Sundaramoorthy, A. - Presenter, University of Wisconsin Madison
Maravelias, C. T. - Presenter, University of Wisconsin - Madison

Batch process scheduling has received considerable attention in the process systems engineering (PSE) community over the last two decades. Based on the batch process structure and material handling constraints, scheduling problems can be classified as sequential and network. While both the process structures are common in batch process industry, the scheduling problems in the latter have been studied extensively.

One of the key aspects of network-based models is the time representation. Two widely used representations are i) discrete-time, and ii) continuous-time. Discrete-time approaches partition the scheduling horizon into a known number of periods of equal length defining a time grid that is common across all resources (units, states, etc.). The processing times are assumed to be constant (Kondili et al, 1993; Shah et al., 1993). Although the models based on this representation have numerous advantages, they often lead to large MIP formulations which has lead researchers to explore an alternative time representation.

The motivation for the development of continuous-time models has been centered around two inter-related shortcomings of discrete-time models, namely the formulation size and solution accuracy (Castro et al., 2001; Maravelias and Grossmann, 2003; Janak et al., 2004; Sundaramoorthy and Karimi, 2005). Although continuous-time models lead to small MIP formulations, they have several disadvantages: poor relaxation, difficulty in modeling holding and backlog costs linearly, additional computational costs in modeling intermediate shipments etc.

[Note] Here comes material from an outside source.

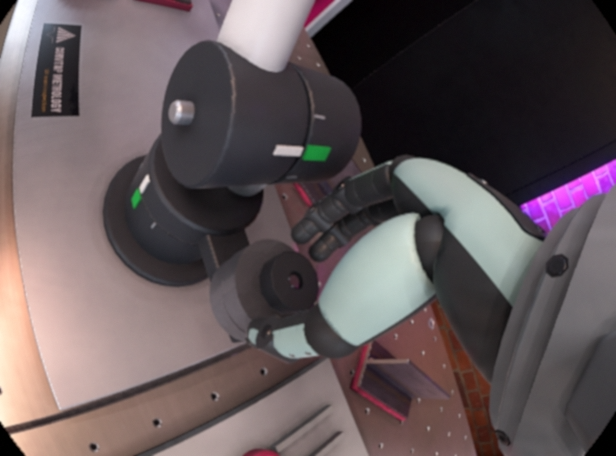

The objective of this work is to critically review and computationally evaluate the network-based approaches. Precisely, we analyze the modeling capabilities of discrete-time and continuous-time approaches, and perform an exhaustive computational study of these two approaches. Given the large pool of modeling approaches and mixed-integer formulations (MIP) for network processes, we believe that our findings in this study will motivate further discussion in the research community leading to the development of effective solution methods.

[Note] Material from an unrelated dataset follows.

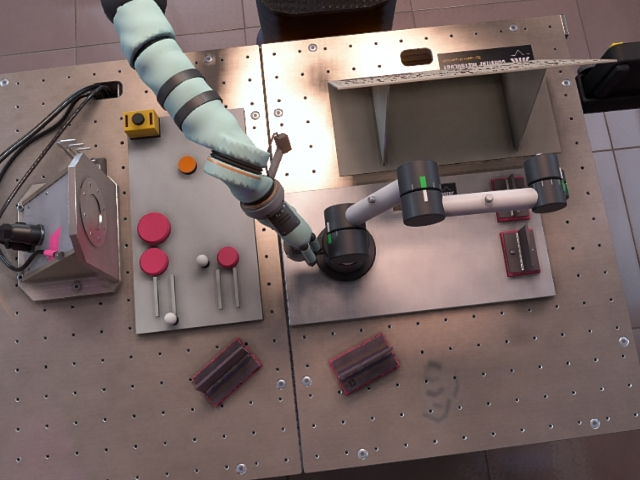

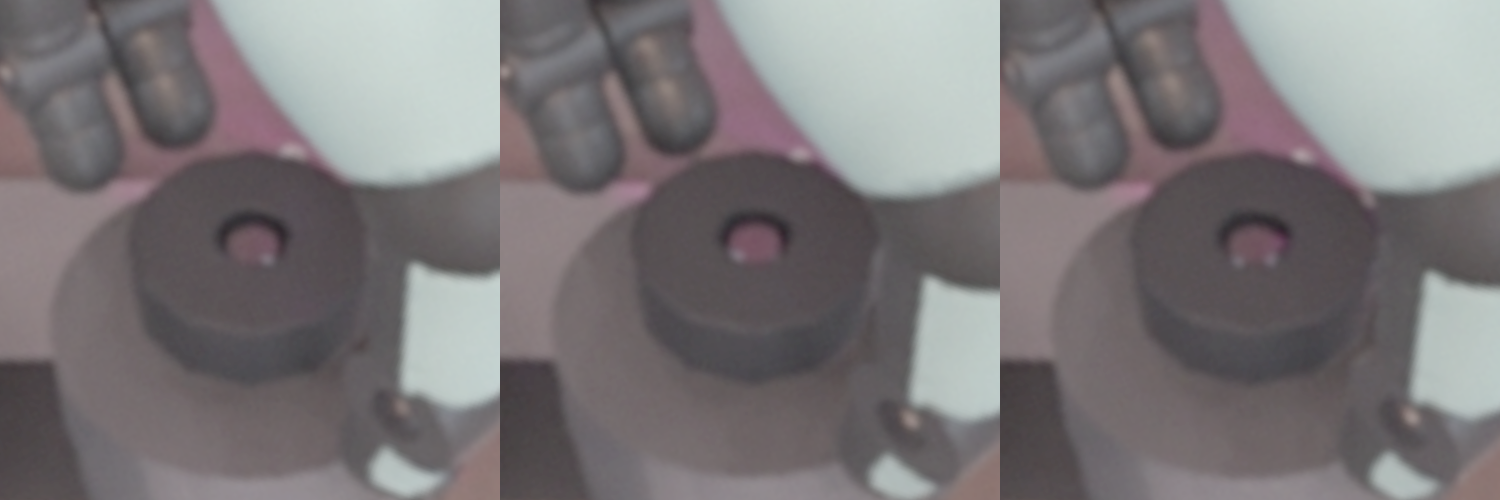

First, we compare and contrast discrete-time and continuous-time modeling approaches in terms of formulation size and modeling capabilities. We briefly review the main characteristics of the two approaches and outline their advantages and disadvantages.

Second, we perform an extensive computational comparison between the two methods using a collection of a large set of problem instances, which cover:

a) five different process networks with a wide range of process features (e.g., material routing, storage restrictions, etc).

b) various objective functions (sales maximization, cost minimization etc.)

c) a wide range of process features (fixed and variable processing times, utilities, etc.)

d) different scheduling horizons

e) different time discretization (number of periods) Our problem pool consists of more than 200 instances.

Third, we further explore the computational performance of discrete-time models and consider aspects such as holding and backlog costs, setups, and intermediate due dates.

We discuss how computational requirements increase as the scheduling horizon increases for discrete- and continuous-time models. We also discuss how solution quality is affected by the chosen time partition. We study the effect of variable processing times (a limitation of discrete-time models) in computational requirements and solution quality. We show that the computational requirements of discrete-time models increase moderately with the incorporation of additional process features, which is not the case with their continuous-time counterparts.

Further, we highlight the advantages and disadvantages of the two schools of thought, thereby arriving at a number of conclusions that we believe will lead to fruitful discussions in the area and foster further development of modeling and solution methods for batch process scheduling.